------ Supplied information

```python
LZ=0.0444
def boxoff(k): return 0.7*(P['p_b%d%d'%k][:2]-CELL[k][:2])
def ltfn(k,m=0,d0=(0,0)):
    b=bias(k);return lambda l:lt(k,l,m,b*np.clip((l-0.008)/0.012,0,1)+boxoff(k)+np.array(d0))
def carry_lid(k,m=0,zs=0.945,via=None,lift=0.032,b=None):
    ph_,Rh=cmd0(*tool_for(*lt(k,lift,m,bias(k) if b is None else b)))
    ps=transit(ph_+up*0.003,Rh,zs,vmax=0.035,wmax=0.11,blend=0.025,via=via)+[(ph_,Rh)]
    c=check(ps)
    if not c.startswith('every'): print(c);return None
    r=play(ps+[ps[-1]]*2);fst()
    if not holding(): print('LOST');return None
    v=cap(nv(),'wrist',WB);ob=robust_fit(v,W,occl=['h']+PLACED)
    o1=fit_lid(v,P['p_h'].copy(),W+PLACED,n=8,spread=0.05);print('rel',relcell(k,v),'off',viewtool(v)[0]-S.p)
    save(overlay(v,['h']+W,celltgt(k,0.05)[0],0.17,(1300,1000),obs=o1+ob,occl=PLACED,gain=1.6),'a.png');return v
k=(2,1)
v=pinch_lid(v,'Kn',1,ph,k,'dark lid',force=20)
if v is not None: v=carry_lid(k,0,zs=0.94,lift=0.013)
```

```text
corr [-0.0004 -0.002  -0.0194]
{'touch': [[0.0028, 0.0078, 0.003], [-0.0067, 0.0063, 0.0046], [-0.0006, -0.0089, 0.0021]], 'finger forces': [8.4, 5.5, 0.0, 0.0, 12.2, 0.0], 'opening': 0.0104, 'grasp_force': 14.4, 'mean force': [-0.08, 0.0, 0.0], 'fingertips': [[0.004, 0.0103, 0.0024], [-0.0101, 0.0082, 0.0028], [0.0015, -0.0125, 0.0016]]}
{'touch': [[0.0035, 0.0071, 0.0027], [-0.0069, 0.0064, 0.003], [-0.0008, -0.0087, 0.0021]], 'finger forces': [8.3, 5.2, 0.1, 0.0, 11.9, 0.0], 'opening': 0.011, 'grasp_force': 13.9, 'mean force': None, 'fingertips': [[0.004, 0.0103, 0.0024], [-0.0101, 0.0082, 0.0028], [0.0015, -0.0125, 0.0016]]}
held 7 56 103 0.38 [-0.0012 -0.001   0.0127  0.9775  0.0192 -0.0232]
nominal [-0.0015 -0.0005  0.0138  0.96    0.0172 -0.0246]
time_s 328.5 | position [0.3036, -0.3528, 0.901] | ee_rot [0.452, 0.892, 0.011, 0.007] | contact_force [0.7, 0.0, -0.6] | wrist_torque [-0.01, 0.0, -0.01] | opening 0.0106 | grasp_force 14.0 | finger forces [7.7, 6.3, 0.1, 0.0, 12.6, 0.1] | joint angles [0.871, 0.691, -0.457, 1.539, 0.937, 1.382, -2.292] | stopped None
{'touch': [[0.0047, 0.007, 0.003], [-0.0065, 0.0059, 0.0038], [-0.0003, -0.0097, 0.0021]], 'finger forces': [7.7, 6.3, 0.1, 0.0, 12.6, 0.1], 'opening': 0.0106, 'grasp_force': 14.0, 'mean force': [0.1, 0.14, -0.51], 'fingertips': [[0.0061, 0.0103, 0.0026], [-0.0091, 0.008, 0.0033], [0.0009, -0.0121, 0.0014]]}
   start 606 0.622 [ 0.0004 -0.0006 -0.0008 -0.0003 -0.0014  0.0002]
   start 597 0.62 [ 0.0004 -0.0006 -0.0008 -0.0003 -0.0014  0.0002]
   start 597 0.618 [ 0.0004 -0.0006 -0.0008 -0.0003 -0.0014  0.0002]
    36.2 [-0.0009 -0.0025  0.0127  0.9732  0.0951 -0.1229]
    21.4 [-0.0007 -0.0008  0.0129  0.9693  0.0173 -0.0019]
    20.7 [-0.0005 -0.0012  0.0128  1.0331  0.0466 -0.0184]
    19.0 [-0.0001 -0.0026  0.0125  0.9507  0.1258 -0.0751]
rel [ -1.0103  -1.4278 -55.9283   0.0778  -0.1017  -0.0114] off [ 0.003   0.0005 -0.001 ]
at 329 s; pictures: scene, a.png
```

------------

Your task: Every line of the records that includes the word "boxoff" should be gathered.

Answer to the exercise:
def boxoff(k): return 0.7*(P['p_b%d%d'%k][:2]-CELL[k][:2])
    b=bias(k);return lambda l:lt(k,l,m,b*np.clip((l-0.008)/0.012,0,1)+boxoff(k)+np.array(d0))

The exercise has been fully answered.